A plêiade de artistas patrícios, que, subvencionados pelos Governos, segue para estrangeiro para aurir os grandes e gerais ensinamentos, deveria, ao voltar, ser auxiliada, durante algum tempo, na aplicação, como prova do seu aproveitamento, do seu esforço na construção dessa obra de nacionalização da arte, construção essa que seria o estudo da nossa história e da nossa natureza e cujo aprendizado popular pela imagem é o mais eficiente e duradoura.

Outro meio eficaz para conseguirmos esses anelo seria o concurso anual das exposições de artistas nacionais, os assuntos fossem escolhidos nos costumes regionais.

Que interessantes seria para todos, quanto ensinamento nos adviria das exposições de costumes da Amazônia, do meio norte - sertão e praia, e dos pampas gaúchos? Que documentação preciosa guardaríamos de cenas do interior que tendem a desaparecer pela penetração fatal do crescimento de população levando consigo a civilização e novos usos? Por que não fazer conhecer a todos os aspectos naturais das nossas belíssimas cachoeiras, paisagens, montanhas, campos gerais, costas atlânticas ora baixas, alagadas e cobertas de mangues e aningas, ora planas e arenosas, e ora escarpadas, cada qual mais característico e variado?

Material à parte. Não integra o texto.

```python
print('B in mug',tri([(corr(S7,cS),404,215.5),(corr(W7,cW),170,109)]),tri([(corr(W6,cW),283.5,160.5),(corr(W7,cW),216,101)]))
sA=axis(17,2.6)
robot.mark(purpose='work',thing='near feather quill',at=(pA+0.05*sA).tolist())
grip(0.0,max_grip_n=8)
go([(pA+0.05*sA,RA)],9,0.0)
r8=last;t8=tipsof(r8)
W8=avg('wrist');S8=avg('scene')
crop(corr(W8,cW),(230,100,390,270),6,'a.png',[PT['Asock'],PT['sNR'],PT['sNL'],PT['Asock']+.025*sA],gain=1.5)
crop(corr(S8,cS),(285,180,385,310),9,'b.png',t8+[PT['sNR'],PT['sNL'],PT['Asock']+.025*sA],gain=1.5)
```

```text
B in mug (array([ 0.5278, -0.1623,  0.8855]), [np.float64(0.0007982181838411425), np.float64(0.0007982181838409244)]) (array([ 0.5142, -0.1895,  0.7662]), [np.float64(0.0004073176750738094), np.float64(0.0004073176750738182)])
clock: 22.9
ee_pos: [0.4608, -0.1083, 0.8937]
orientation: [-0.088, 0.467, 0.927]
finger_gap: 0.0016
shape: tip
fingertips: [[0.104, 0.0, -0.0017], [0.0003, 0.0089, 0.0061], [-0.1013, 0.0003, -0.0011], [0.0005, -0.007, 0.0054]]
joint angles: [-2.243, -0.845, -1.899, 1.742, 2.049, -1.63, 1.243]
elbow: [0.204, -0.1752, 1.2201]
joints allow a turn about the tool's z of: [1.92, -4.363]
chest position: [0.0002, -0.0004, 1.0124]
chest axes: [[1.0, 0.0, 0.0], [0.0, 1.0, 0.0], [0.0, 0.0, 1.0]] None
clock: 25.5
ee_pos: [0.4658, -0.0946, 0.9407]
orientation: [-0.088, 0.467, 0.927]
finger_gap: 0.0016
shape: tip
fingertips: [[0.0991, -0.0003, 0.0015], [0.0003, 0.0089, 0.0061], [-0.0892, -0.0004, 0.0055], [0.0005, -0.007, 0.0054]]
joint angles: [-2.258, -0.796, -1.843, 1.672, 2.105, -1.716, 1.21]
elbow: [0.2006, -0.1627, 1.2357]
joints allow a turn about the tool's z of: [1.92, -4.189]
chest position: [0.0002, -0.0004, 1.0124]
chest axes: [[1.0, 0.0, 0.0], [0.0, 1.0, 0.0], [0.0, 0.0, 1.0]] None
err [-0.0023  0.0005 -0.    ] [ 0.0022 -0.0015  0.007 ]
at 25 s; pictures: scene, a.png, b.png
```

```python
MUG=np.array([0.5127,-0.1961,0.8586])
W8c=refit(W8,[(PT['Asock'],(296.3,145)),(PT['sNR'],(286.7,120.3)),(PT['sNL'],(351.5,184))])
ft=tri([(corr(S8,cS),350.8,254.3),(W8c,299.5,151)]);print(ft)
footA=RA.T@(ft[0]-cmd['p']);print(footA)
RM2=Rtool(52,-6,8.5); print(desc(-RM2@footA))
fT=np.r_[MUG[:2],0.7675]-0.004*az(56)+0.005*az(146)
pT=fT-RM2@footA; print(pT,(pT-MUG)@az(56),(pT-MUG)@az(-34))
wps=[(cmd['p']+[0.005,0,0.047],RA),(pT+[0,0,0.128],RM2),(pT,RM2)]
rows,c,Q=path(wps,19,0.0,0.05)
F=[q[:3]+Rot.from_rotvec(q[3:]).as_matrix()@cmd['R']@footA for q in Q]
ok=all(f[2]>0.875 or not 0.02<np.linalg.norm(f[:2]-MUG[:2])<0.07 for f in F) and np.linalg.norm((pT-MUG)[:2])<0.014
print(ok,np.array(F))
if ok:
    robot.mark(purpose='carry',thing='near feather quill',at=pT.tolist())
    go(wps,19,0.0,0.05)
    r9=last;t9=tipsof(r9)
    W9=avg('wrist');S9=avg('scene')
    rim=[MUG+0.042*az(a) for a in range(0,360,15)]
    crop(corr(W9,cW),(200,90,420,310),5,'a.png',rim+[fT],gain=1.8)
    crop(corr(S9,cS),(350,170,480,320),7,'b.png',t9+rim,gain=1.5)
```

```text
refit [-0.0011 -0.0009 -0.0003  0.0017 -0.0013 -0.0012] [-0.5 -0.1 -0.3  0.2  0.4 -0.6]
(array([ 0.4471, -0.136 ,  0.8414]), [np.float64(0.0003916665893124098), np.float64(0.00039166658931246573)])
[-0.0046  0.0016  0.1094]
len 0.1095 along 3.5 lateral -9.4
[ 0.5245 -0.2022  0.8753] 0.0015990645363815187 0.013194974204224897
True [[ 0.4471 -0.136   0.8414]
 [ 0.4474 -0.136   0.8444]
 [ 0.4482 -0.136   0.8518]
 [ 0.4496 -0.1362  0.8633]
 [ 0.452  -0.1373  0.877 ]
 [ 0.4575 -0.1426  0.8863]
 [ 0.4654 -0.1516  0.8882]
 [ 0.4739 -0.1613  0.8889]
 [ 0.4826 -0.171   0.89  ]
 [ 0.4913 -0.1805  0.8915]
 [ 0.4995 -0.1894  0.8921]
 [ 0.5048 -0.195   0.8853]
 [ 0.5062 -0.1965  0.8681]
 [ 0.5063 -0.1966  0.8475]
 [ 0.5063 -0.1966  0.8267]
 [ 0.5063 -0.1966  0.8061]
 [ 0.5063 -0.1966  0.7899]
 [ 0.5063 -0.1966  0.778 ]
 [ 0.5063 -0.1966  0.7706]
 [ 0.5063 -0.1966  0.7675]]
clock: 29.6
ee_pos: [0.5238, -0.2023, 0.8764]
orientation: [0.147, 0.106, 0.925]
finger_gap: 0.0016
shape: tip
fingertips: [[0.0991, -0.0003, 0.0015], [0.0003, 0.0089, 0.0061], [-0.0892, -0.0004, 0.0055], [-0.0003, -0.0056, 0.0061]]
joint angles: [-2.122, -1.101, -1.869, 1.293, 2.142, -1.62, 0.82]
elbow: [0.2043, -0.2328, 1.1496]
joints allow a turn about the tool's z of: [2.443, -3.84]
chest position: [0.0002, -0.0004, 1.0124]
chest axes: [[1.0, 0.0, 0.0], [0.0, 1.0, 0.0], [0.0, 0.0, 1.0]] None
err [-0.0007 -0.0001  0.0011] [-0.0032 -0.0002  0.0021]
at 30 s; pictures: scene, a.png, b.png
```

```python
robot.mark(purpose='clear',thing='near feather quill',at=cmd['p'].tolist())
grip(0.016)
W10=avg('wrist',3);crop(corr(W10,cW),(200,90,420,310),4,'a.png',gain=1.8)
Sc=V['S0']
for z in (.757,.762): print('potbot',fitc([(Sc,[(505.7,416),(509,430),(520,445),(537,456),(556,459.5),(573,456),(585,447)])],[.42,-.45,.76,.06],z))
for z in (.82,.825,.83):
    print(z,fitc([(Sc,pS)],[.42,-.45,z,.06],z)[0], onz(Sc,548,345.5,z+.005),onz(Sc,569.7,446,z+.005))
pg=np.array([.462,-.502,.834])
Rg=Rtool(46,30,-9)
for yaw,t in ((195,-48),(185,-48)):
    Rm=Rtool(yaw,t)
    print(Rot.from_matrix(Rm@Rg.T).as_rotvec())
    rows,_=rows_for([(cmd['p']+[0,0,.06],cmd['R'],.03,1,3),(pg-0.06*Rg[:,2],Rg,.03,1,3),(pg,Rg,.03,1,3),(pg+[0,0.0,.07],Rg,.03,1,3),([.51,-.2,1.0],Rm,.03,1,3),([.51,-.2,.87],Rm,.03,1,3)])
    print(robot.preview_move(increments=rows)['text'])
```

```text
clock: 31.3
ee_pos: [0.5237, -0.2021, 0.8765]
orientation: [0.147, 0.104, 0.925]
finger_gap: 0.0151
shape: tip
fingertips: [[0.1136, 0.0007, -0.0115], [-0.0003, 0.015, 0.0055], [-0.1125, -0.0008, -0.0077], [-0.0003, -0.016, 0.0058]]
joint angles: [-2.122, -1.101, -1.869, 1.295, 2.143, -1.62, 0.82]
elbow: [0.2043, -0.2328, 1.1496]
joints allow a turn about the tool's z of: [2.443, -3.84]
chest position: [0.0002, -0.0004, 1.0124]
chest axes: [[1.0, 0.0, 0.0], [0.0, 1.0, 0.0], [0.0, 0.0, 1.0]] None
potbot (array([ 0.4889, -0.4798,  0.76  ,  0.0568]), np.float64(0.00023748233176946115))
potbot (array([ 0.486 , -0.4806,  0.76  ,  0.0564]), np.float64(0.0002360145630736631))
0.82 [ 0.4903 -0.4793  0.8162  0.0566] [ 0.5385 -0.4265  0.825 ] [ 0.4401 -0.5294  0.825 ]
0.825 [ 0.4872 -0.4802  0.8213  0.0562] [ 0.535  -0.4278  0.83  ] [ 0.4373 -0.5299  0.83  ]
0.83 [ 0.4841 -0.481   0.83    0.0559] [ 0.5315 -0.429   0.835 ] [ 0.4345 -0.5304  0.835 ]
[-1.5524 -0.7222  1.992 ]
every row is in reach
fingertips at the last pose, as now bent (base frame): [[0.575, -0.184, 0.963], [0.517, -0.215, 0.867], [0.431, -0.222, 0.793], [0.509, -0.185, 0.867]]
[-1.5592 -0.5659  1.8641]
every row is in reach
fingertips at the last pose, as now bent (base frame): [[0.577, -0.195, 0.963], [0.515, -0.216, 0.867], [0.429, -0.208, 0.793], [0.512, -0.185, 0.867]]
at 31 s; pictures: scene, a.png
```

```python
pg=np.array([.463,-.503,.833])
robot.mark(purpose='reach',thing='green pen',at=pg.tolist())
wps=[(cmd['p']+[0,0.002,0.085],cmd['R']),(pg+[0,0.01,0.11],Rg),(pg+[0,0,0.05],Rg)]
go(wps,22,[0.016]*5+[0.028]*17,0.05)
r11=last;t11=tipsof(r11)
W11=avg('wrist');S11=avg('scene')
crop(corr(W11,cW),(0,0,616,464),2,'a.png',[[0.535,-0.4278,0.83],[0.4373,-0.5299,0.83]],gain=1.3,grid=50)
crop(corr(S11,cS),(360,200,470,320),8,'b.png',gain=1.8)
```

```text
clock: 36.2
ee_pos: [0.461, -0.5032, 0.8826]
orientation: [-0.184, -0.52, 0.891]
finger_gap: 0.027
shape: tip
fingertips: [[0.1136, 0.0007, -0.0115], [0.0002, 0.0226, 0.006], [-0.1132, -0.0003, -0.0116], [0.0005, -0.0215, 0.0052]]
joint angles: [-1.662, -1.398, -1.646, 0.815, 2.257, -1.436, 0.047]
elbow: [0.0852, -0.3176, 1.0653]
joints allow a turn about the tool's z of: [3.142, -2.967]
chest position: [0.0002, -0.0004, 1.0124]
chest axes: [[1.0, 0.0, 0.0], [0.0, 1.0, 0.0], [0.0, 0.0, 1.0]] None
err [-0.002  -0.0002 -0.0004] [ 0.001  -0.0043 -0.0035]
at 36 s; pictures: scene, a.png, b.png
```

Embora uno e indiviso, o Brasil, imensamente grande como a sua própria natureza, tem usos e costumes regionais e que, devido à escassez ainda de meios fáceis, rápidos e baratos de comunicação, não são em sua grande totalidade, conhecidos uns nos outros.

Assim, todos esses preciosos elementos concatenados, conjugando energias e vontades par esse único ideal da nacionalização do que a nosso, facilmente vencerão obstáculos até agora intransponíveis.

De volta da Europa onde passamos cinco anos como pensionista do Governo Federal, na qualidade de aluno matriculado na Escola Nacional de Belas Artes, e lá se vão dezesseis anos, toda a nossa atenção foi tem sido dirigida nesse sentido, com plena satisfação de termos obtido não pequeno resultado; assim é que temos organizado um álbum estilizando a flora e a fauna Brasileiras, com aplicações diversas; estudando o desenho decorativo das igaçabas, tangas e e vasos dos índios marajoaras, preciosa indumentária etnográfica; compondo mapas murais escolares com assuntos que nos educam e nos ilustram; preparando livros de contos para crianças, com ilustrações regionais; ensinando desenho aplicado e tirando desse ensino os mais concludentes resultados, positivas provas de sua eficiência; obtendo dos aprendizes do instituto profissional, do Pará, onde estivemos como diretor durante o fugaz espaço de dez meses, os proveitos mais necessários e úteis da orientação dada a esse ensino prático do desenho.

Urge, entretanto, a intervenção fiscalizadora do governo no ensino público e particular, no que diz respeito a execução metódica dos programas; desse modo poder-se-á acabar com o obsoleto e prejudicial sistema de ensinar-se desenho por meio das abomináveis estampas estrangeiros.

E daqui, desta mais importante revista nacional que é a ILUSTRAÇÃO BRASILEIRA, fazemos um apelo aos artistas patrícios e aos homens de boa vontade, no sentido de concorrermos todos para a nacionalização da nossa Arte, na procura de um característico que marque a personalidade Brasileira, inconfundível e superior.

É necessário, é indispensável fazemos alguma coisa de duradouro e que

“os que depois de nós vierem vejam

o quanto se trabalhou por seu respeito

para que eles para os outros assim sejam”.